ADUFA Stakeholder Meeting
February 23, 2017
10:30 a.m. – 11:30 a.m.
Rockville, MD and via WebEx
Section 740A(d)(3) of the Federal Food, Drug, and Cosmetic Act (FD&C Act) requires that at least every 4 months during negotiations with regulated industry FDA will hold discussions with public stakeholders, including representatives of veterinary, patient, and consumer advocacy groups, at which the public may present its views on the reauthorization, including specific suggestions for changes. The purpose of the meeting was to update stakeholders on the progress of the ADUFA IV negotiations and for FDA to gather input from stakeholders on their views on the reauthorization and recommendations for the program. This meeting satisfies the requirement for periodic consultation with public stakeholders in section 740A(d)(3) of the FD&C Act.

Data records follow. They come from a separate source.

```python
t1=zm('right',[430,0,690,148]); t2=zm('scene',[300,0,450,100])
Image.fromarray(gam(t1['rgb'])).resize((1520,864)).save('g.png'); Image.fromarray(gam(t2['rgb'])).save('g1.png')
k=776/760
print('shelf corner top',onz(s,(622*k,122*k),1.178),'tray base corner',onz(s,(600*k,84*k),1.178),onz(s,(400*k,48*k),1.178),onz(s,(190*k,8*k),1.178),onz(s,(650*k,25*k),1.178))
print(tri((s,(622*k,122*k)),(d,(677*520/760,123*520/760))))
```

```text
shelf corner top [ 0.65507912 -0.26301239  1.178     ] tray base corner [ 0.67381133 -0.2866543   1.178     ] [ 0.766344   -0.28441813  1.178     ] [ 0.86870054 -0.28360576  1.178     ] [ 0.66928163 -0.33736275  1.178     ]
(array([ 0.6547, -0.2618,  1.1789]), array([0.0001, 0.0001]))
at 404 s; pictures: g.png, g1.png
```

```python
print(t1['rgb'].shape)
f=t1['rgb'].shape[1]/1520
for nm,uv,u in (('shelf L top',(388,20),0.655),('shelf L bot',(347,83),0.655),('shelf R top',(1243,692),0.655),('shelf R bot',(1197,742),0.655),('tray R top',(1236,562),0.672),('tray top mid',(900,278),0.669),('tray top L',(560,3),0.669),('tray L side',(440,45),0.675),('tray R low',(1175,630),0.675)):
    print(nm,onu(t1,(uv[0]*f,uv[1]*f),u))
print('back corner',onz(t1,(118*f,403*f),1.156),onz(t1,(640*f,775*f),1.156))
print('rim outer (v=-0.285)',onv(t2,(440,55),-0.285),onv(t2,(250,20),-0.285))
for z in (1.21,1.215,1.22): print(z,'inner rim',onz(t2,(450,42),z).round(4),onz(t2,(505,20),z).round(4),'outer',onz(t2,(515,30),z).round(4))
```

- Roxanne Schweitzer, Center for Veterinary Medicine (CVM)
- Steve Vaughn, CVM
- William Flynn, CVM
- Cassie Ravo, CVM
- Sharon Tarbell, CVM
- Petra Garosi, CVM
- Lori Talley, Office of Chief Counsel
- Steve Roach, Food Animal Concerns Trust
- John Curtis, Therio LLC
- Karin Hoelzer, The Pew Charitable Trust
- Nora Wong, The Pew Charitable Trust
- Adrianne Massey, Biotechnology Innovation Organization
- Thomas Gremillion, Food Policy Institute, Consumer Federation of America
- Kathy Vannetta, Elanco
- Angela Anderson, Elanco
FDA provided a brief history of ADUFA performance and financials. FDA provided stakeholders with a timeline for the current ADUFA negotiations. FDA provided an update on the performance enhancements and financial proposals under discussion in the current ADUFA negotiations.
Adrienne Massey from the Biotechnology Innovation Organization stated that she appreciated the willingness to maintain the Barriers to Innovation waiver as this waiver is of great importance to the emerging technology industry.
Steve Roach from the Food Animal Concerns Trust appreciates the enhancements in reporting antimicrobial sales and distribution information and is looking forward to the inclusion of species-specific information in the data that FDA collects from animal drug sponsors. He is looking for an expansion of the program to look at Veterinary Feed Directive distribution data and sales data. He is interested in seeing ADUFA funding used for post approval activities such as NARMS and collection of sales data. Mr. Roach inquired about the work on Animal Drug Availability Act (ADAA) combinations. FDA stated that the discussion on the ADAA combinations is exclusively related to the review process and would in no way change any of the standards for approval.
Thomas Gremillion from the Consumer Federation of America and Safe Food Coalition expressed concern about the inappropriate use of antibiotics, food safety, and foodborne illness. Mr. Gremillion would like to see expanded data collection under Section 105 of ADUFA that would enable us to better gauge where to focus future data collection and determine targets of public health concern. He would like FDA to consider a prohibition on disease prevention claims and include durations of use on antibiotics of human medical importance.
Continued Open Comment Period
Public comments will be accepted through December 2017, electronically via the Federal eRulemaking Portal http://www.regulations.gov, or in writing to the Division of Dockets Management (HFA-305), Food and Drug Administration, 5630 Fishers Lane, Rm 1061, Rockville, MD 20952. All comment submissions received must reference Docket No. FDA-2011-N-0656 for ADUFA.